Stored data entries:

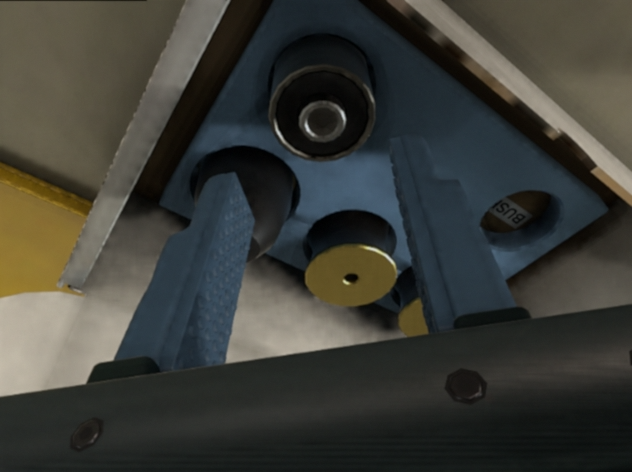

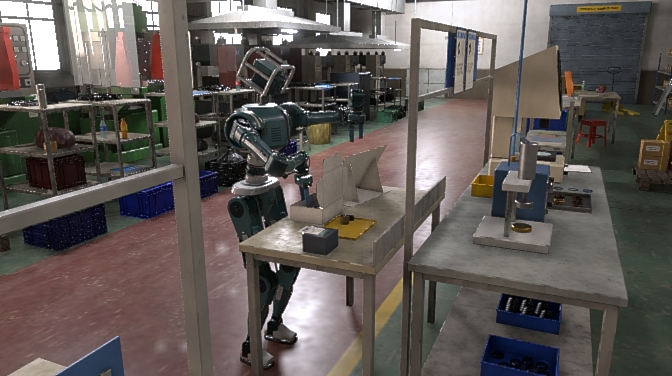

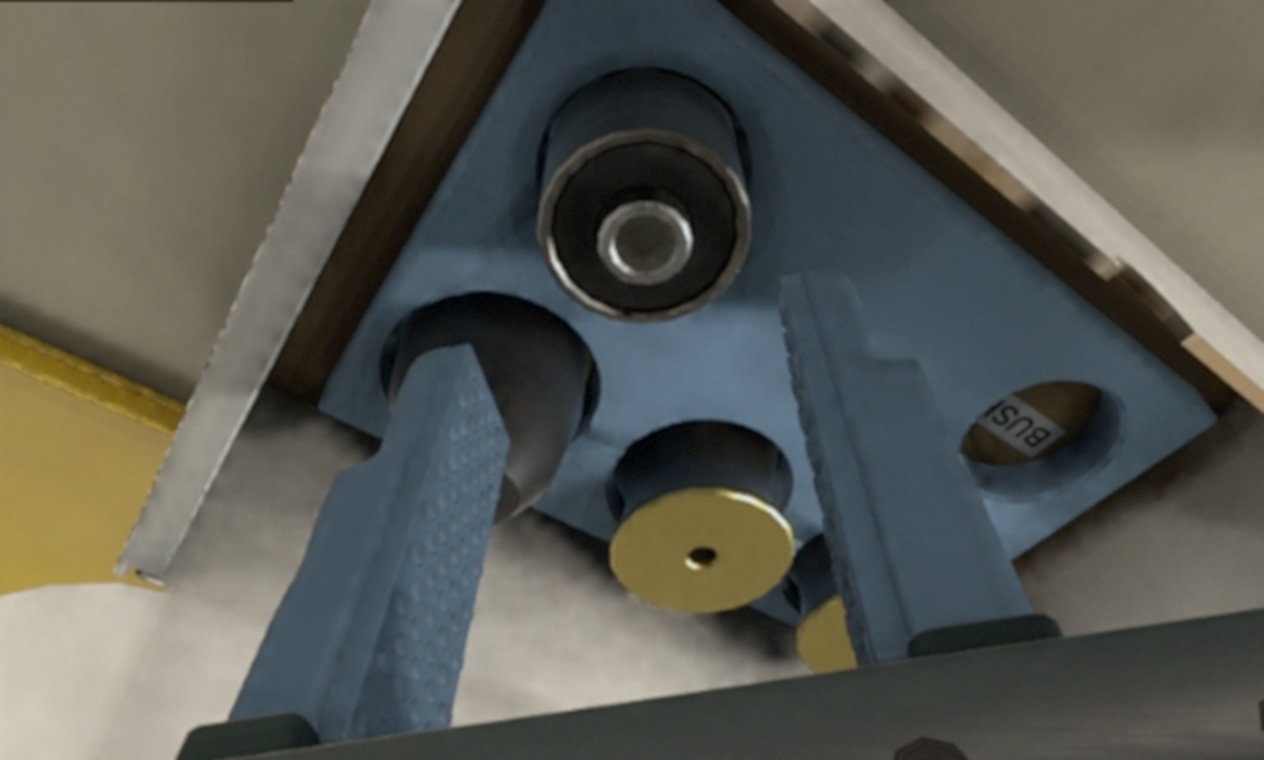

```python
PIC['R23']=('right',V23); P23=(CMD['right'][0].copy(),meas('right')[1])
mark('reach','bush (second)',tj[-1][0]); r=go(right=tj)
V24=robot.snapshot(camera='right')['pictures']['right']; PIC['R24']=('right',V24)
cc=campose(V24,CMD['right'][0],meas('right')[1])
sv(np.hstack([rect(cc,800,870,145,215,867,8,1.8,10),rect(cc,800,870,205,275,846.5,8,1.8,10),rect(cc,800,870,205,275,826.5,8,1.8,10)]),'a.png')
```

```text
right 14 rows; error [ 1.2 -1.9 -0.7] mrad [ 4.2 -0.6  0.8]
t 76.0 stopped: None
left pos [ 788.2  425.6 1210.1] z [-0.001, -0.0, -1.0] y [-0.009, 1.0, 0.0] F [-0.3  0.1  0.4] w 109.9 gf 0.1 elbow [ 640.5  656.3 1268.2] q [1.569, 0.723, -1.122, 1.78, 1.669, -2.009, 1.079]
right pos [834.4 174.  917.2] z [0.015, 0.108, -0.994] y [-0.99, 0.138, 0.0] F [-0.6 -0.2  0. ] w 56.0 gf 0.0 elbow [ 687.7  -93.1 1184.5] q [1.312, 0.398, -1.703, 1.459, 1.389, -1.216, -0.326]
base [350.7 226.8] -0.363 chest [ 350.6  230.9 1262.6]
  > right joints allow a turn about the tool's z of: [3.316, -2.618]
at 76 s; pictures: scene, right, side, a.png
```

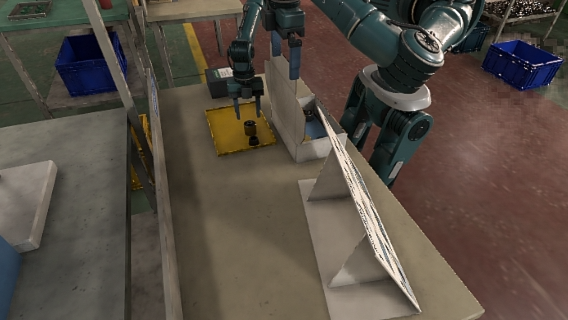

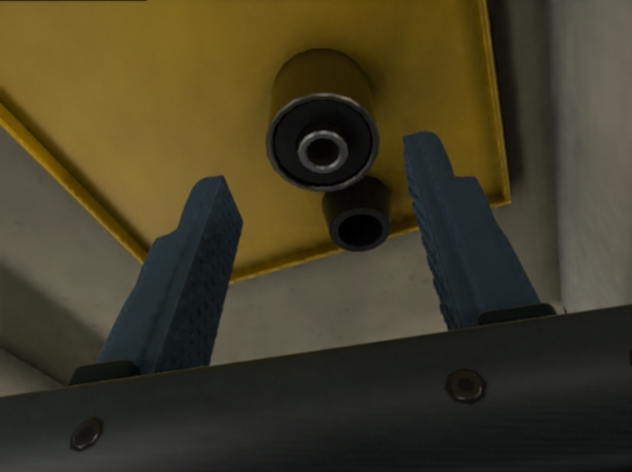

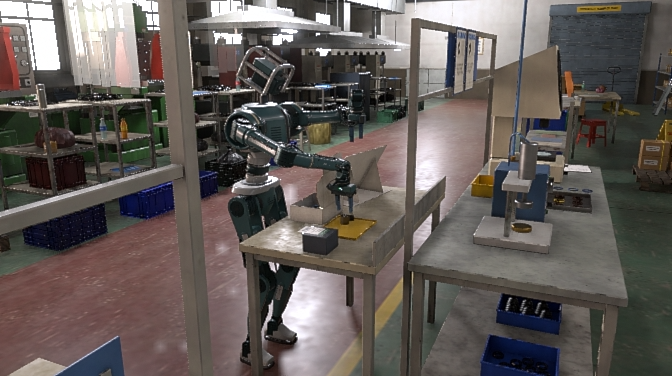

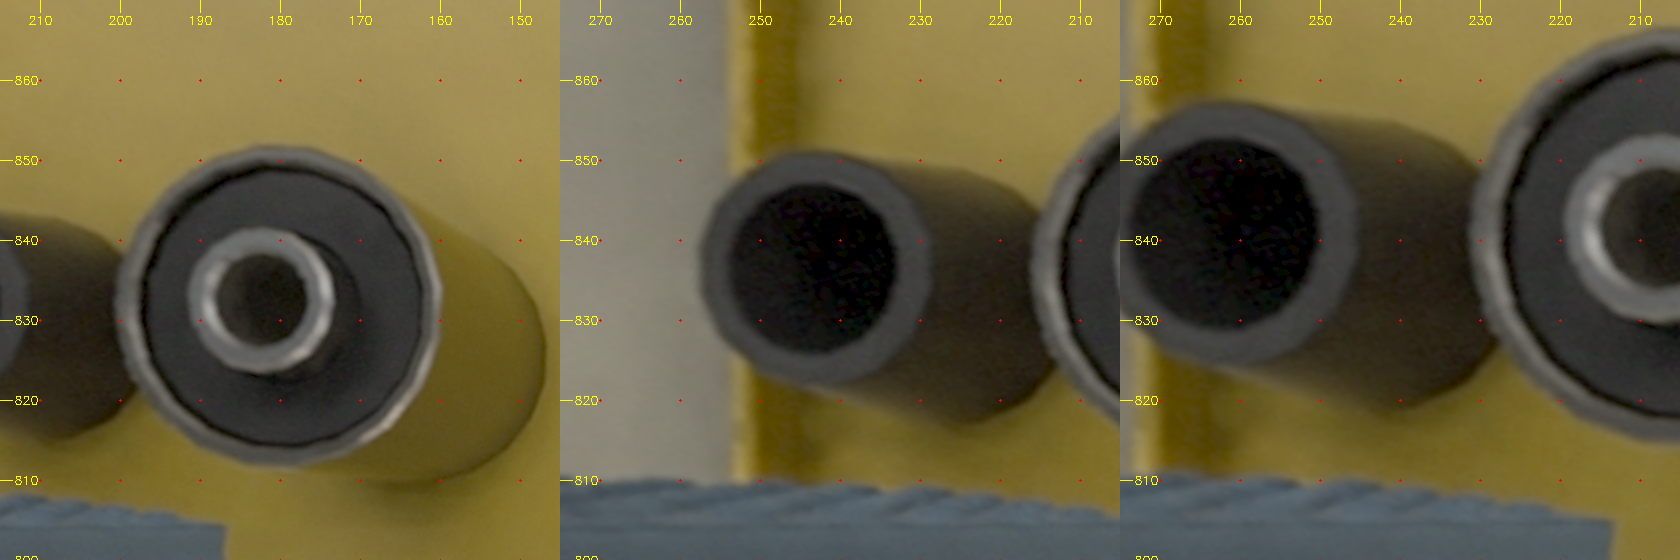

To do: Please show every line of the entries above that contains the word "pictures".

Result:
V24=robot.snapshot(camera='right')['pictures']['right']; PIC['R24']=('right',V24)
at 76 s; pictures: scene, right, side, a.png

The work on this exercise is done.